Mogamulizumab helps many patients with mycosis fungoides and Sézary syndrome, but the benefit is uneven and clinical features alone can’t predict who will respond nor whether a relapse is genuine. Christiane Querfeld, MD, PhD, director of the Cutaneous Lymphoma Program at City of Hope, is using targeted sequencing of patient biopsies to find the molecular signatures that clinical assessment misses.

Speaking at the 6th World Congress of Cutaneous Lymphoma (WCCL), Querfeld discussed targeted sequencing from the MOGA-2MG-Q4W trial, an analysis aimed at explaining why responses differ between disease subtypes and whether molecular tools can guide mogamulizumab use. She expanded on what those responses mean for patients in a second part of this discussion.

The sequencing was built to answer two questions, Querfeld explained. The first is why Sézary syndrome has consistently responded to mogamulizumab somewhat better than mycosis fungoides. The second is what separates responders from non-responders within the treated population — a difference that the data suggest tracks with disease subtype biology.

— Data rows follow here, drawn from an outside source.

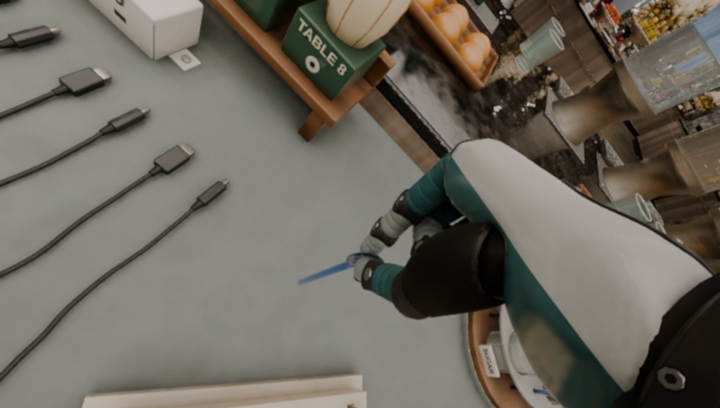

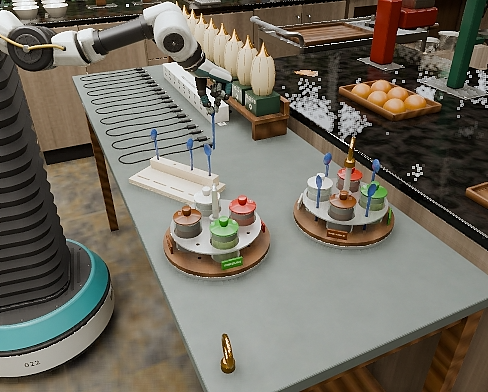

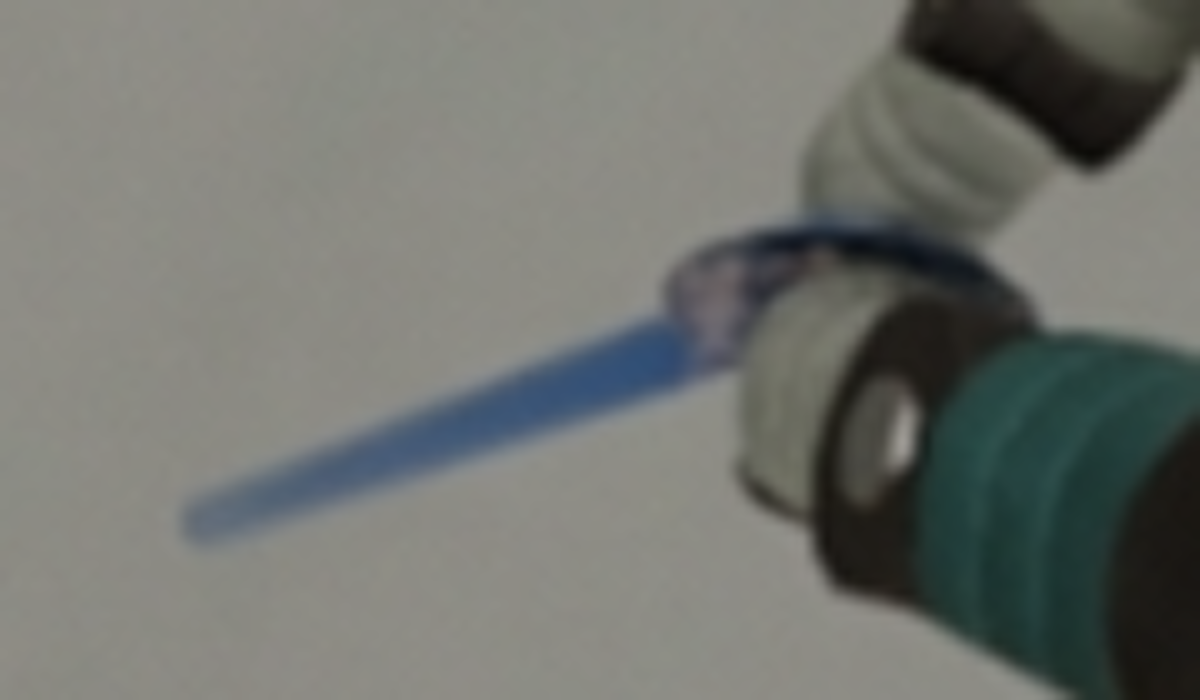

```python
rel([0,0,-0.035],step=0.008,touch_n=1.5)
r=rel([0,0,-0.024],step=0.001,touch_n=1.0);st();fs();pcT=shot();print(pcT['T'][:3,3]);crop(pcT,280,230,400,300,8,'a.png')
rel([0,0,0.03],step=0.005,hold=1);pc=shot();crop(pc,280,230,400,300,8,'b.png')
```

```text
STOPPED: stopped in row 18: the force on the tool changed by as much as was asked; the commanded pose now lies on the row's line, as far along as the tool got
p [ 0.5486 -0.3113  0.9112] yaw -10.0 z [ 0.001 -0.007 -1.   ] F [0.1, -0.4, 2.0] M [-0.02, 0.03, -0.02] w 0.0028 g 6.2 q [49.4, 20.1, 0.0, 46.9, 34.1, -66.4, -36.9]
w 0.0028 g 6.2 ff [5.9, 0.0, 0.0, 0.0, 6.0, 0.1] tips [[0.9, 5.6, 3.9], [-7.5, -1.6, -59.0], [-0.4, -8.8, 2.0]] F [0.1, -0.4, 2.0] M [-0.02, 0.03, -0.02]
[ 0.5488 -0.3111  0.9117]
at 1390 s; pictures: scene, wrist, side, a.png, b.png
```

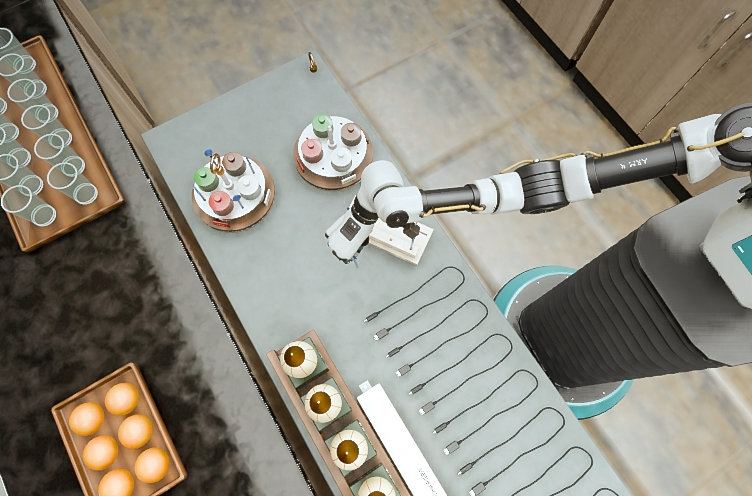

The molecular patterns pointed in a consistent direction. Responders, primarily Sézary syndrome patients, carried mutations in immune-signaling and T-cell-activation genes such as CD28 and CREBBP. These alterations may heighten the malignant cell’s vulnerability to CCR4-directed depletion and to the antibody-dependent killing through which mogamulizumab works.

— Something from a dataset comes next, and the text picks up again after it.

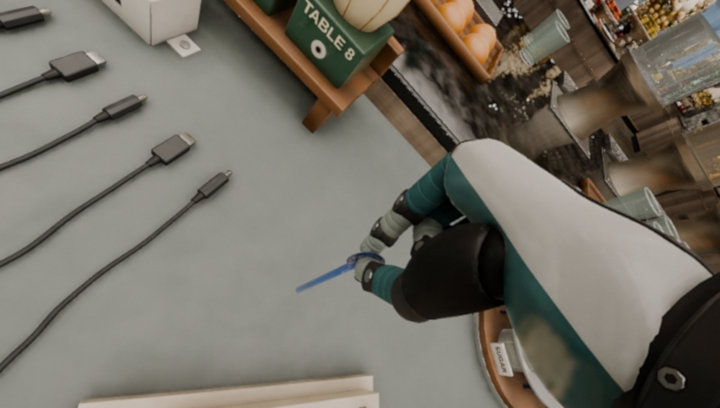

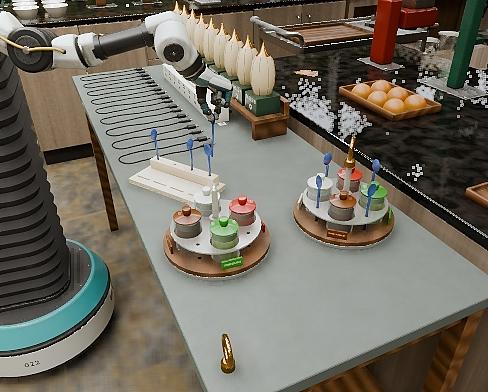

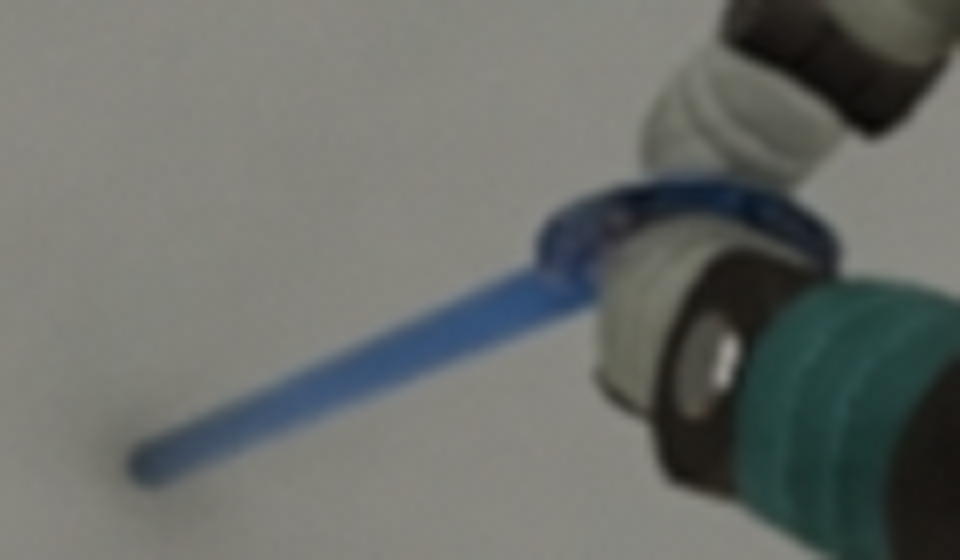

Non-responders, more often patients with mycosis fungoides, were enriched for mutations in chromatin-remodeling and cell-cycle genes linked to immune evasion. This profile may help explain why responses are harder to achieve in that group.

Querfeld noted that this kind of mapping could eventually nominate targets, or rational combinations, to convert non-responders into responders.

She also addressed one of the most practical problems clinicians face with the drug: mogamulizumab-associated rash (MAR). Long described as a drug reaction, it is better understood as an immune flare that can accompany response, Querfeld said — which raises the question of whether a molecular signature could identify it, and whether it may even be linked to durable disease control.

The same ambiguity applies to reactive changes that can masquerade as progression, where clinical and even pathological features sometimes cannot give a definitive answer. Here, she argued, molecular analysis combined with T-cell receptor sequencing can distinguish a treatment-related immune reaction from true lymphoma progression. This may allow clinicians to tune the immune response rather than risk a treatment that exacerbates the disease.